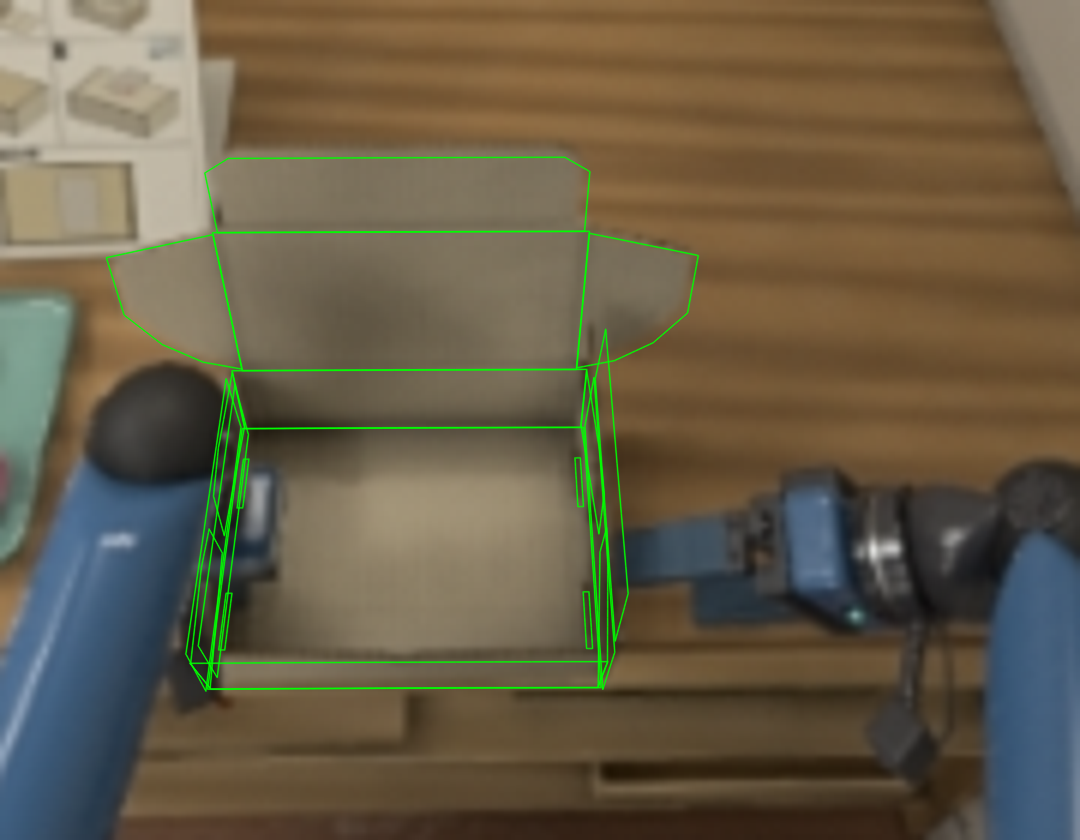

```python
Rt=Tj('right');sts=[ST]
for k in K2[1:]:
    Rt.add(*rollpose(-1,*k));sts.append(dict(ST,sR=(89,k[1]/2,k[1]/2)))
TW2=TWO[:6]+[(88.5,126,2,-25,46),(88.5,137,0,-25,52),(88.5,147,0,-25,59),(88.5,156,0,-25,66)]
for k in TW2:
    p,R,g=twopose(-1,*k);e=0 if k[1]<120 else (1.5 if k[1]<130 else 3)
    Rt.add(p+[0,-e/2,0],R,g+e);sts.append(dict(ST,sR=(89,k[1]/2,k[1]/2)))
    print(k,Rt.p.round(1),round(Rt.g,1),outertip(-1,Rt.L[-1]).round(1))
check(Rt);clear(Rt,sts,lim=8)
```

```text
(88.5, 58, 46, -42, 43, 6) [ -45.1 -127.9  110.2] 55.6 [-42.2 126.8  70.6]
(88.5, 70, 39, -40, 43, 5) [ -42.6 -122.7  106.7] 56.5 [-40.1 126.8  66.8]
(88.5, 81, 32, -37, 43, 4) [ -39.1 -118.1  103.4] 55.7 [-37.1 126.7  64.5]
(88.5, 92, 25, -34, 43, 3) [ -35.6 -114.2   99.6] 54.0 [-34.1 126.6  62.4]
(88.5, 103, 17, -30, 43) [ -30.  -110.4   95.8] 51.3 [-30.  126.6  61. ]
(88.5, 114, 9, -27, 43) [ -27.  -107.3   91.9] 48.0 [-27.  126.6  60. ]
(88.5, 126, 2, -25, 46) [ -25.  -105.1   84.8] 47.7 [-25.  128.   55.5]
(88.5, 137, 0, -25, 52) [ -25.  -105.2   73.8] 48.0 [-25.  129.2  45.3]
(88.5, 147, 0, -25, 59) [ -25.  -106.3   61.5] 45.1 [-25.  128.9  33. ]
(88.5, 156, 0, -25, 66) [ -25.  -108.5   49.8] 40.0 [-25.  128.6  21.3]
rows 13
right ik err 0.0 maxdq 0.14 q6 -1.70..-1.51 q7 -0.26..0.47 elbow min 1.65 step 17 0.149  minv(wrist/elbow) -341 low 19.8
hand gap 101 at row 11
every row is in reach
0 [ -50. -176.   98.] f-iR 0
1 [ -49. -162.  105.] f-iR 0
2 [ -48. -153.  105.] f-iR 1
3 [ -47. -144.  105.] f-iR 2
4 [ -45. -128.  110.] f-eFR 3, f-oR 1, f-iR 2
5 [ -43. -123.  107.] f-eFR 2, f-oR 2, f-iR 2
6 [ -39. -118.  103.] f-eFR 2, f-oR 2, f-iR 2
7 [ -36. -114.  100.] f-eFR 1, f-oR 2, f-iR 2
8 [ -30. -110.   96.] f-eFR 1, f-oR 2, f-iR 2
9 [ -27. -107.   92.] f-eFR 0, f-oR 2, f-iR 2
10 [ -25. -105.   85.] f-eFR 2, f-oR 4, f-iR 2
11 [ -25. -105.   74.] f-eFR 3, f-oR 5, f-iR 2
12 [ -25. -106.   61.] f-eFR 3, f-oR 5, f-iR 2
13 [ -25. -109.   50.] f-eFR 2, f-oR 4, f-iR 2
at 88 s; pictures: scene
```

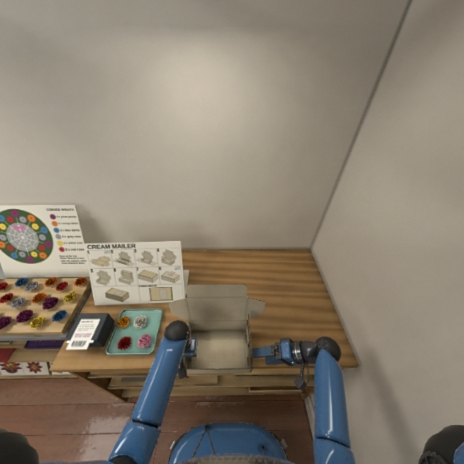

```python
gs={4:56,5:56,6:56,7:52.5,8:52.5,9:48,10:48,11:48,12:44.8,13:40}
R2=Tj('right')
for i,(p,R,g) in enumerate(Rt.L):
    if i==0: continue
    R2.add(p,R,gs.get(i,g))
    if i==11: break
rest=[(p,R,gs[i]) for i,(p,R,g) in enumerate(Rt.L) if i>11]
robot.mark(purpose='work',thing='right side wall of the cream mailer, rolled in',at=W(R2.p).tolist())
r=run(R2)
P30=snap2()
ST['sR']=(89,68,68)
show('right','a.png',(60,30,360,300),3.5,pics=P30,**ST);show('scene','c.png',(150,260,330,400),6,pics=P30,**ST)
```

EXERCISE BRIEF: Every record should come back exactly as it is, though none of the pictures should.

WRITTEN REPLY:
```python
Rt=Tj('right');sts=[ST]
for k in K2[1:]:
    Rt.add(*rollpose(-1,*k));sts.append(dict(ST,sR=(89,k[1]/2,k[1]/2)))
TW2=TWO[:6]+[(88.5,126,2,-25,46),(88.5,137,0,-25,52),(88.5,147,0,-25,59),(88.5,156,0,-25,66)]
for k in TW2:
    p,R,g=twopose(-1,*k);e=0 if k[1]<120 else (1.5 if k[1]<130 else 3)
    Rt.add(p+[0,-e/2,0],R,g+e);sts.append(dict(ST,sR=(89,k[1]/2,k[1]/2)))
    print(k,Rt.p.round(1),round(Rt.g,1),outertip(-1,Rt.L[-1]).round(1))
check(Rt);clear(Rt,sts,lim=8)
```

```text
(88.5, 58, 46, -42, 43, 6) [ -45.1 -127.9  110.2] 55.6 [-42.2 126.8  70.6]
(88.5, 70, 39, -40, 43, 5) [ -42.6 -122.7  106.7] 56.5 [-40.1 126.8  66.8]
(88.5, 81, 32, -37, 43, 4) [ -39.1 -118.1  103.4] 55.7 [-37.1 126.7  64.5]
(88.5, 92, 25, -34, 43, 3) [ -35.6 -114.2   99.6] 54.0 [-34.1 126.6  62.4]
(88.5, 103, 17, -30, 43) [ -30.  -110.4   95.8] 51.3 [-30.  126.6  61. ]
(88.5, 114, 9, -27, 43) [ -27.  -107.3   91.9] 48.0 [-27.  126.6  60. ]
(88.5, 126, 2, -25, 46) [ -25.  -105.1   84.8] 47.7 [-25.  128.   55.5]
(88.5, 137, 0, -25, 52) [ -25.  -105.2   73.8] 48.0 [-25.  129.2  45.3]
(88.5, 147, 0, -25, 59) [ -25.  -106.3   61.5] 45.1 [-25.  128.9  33. ]
(88.5, 156, 0, -25, 66) [ -25.  -108.5   49.8] 40.0 [-25.  128.6  21.3]
rows 13
right ik err 0.0 maxdq 0.14 q6 -1.70..-1.51 q7 -0.26..0.47 elbow min 1.65 step 17 0.149  minv(wrist/elbow) -341 low 19.8
hand gap 101 at row 11
every row is in reach
0 [ -50. -176.   98.] f-iR 0
1 [ -49. -162.  105.] f-iR 0
2 [ -48. -153.  105.] f-iR 1
3 [ -47. -144.  105.] f-iR 2
4 [ -45. -128.  110.] f-eFR 3, f-oR 1, f-iR 2
5 [ -43. -123.  107.] f-eFR 2, f-oR 2, f-iR 2
6 [ -39. -118.  103.] f-eFR 2, f-oR 2, f-iR 2
7 [ -36. -114.  100.] f-eFR 1, f-oR 2, f-iR 2
8 [ -30. -110.   96.] f-eFR 1, f-oR 2, f-iR 2
9 [ -27. -107.   92.] f-eFR 0, f-oR 2, f-iR 2
10 [ -25. -105.   85.] f-eFR 2, f-oR 4, f-iR 2
11 [ -25. -105.   74.] f-eFR 3, f-oR 5, f-iR 2
12 [ -25. -106.   61.] f-eFR 3, f-oR 5, f-iR 2
13 [ -25. -109.   50.] f-eFR 2, f-oR 4, f-iR 2
at 88 s; pictures: scene
```


```python
gs={4:56,5:56,6:56,7:52.5,8:52.5,9:48,10:48,11:48,12:44.8,13:40}
R2=Tj('right')
for i,(p,R,g) in enumerate(Rt.L):
    if i==0: continue
    R2.add(p,R,gs.get(i,g))
    if i==11: break
rest=[(p,R,gs[i]) for i,(p,R,g) in enumerate(Rt.L) if i>11]
robot.mark(purpose='work',thing='right side wall of the cream mailer, rolled in',at=W(R2.p).tolist())
r=run(R2)
P30=snap2()
ST['sR']=(89,68,68)
show('right','a.png',(60,30,360,300),3.5,pics=P30,**ST);show('scene','c.png',(150,260,330,400),6,pics=P30,**ST)
```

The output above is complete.